The Leeds Teaching Hospitals NHS Trust

Children's External Fixation Device

General Information

Children who are having an external fixation device are usually off school for the initial stay in hospital whilst the frame is being applied, plus the first week or two afterwards. After this the expectation is that all children should attend school with the frame on.

There is no danger to the child or others if the frame is knocked, however to minimise the risk and to assist the patient on their return to school, the school should be made aware of the frame to allow for small modification to take place if they are required I.E allowing the pupil to elevate the leg whilst seated, uniform modifications and making allowance for the pupil to attend regular outpatient appointments and physiotherapy.

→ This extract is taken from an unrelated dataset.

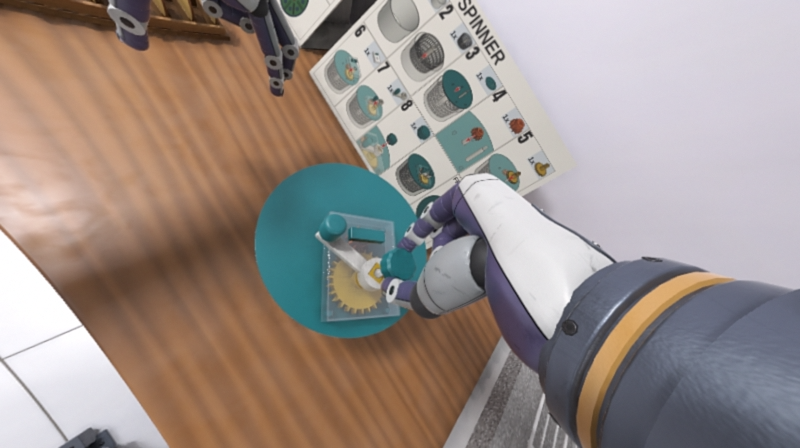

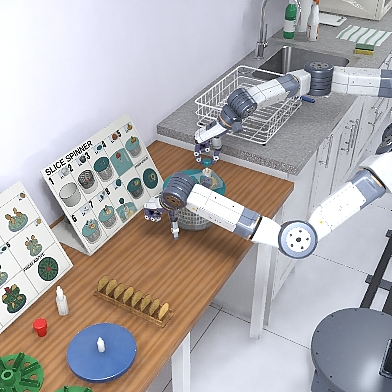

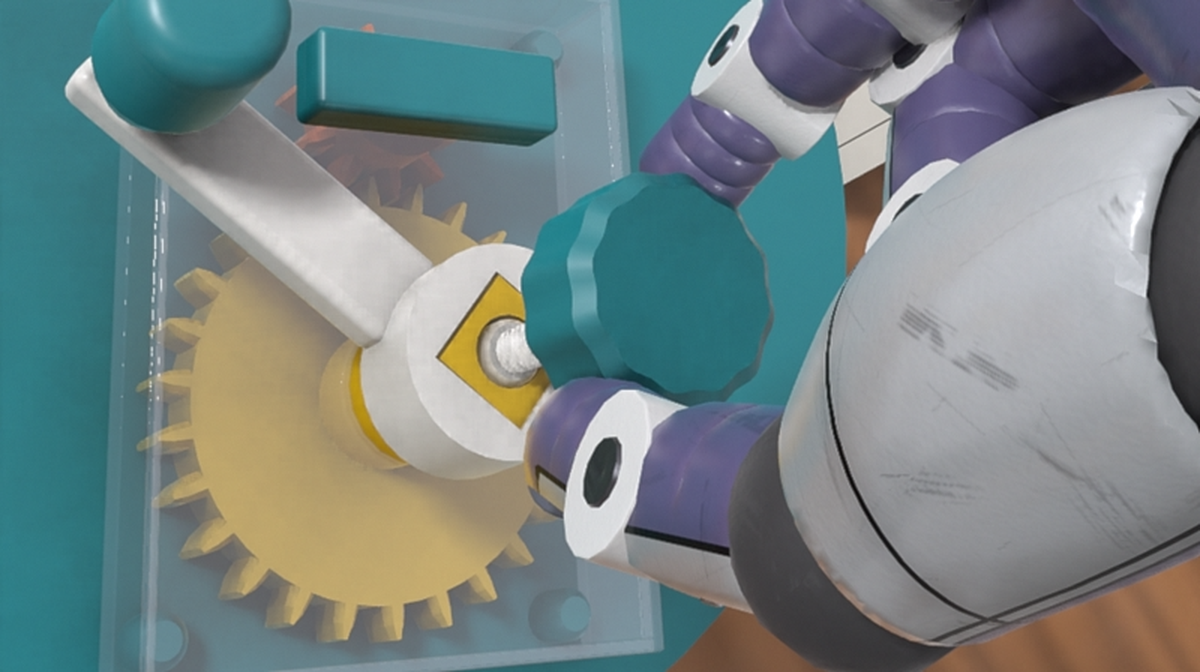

If the fixation of the device is being done as an elective (planned) procedure such as for lengthening, we wil ltry to time the treatment to avoid important events such as major exams and change of school.

Clothing and Footwear

The width of the rings on the fixation device can be up to double that of the leg itself. Therefore shorts, baggy trousers or tracksuit bottoms are often used or modified to allow for this. Whilst the frame does not have to be covered up we understand that some patients can be self-conscious when out in public.

We aim to get patients back to normal footwear as soon as possible, but in most cases for the first few weeks we apply a black post-operative shoes with a theraband.

Normal footwear can be worn once our physiotherapists are happy that patients have good ankle control. Most patients will experience a degree of foot swelling (with or without wires) so a patients should allow for this. Specialist footwear may need to be created or modified to fit around the metalwork in cases were wires or rings are applied around the heel and foot.

Swelling, Pain Control and Problems with Wires

All patients suffer from swelling during the first few weeks, this is not painful. We encourage full weight-bearing and walking whenever possible which can lead to increased swelling, so we advise resting the leg on a stool or pillow after exercise.

If the swelling is associated with localised pain, redness or discharge around a pin site area then this may represent an infection to the area. If the the swelling causes the skin to touch the inside of the ring then the patient should elevate the leg and inform our team as this can cause pressure on the skin.

Deep Vein Thrombosis is possible to develop but is extremely rare, particularly in children. We advise patients to contact or attend the frame clinic before attending A&E, unless there are features suggestive of Pulmonary Embolus such as shortness of breath or chest pain.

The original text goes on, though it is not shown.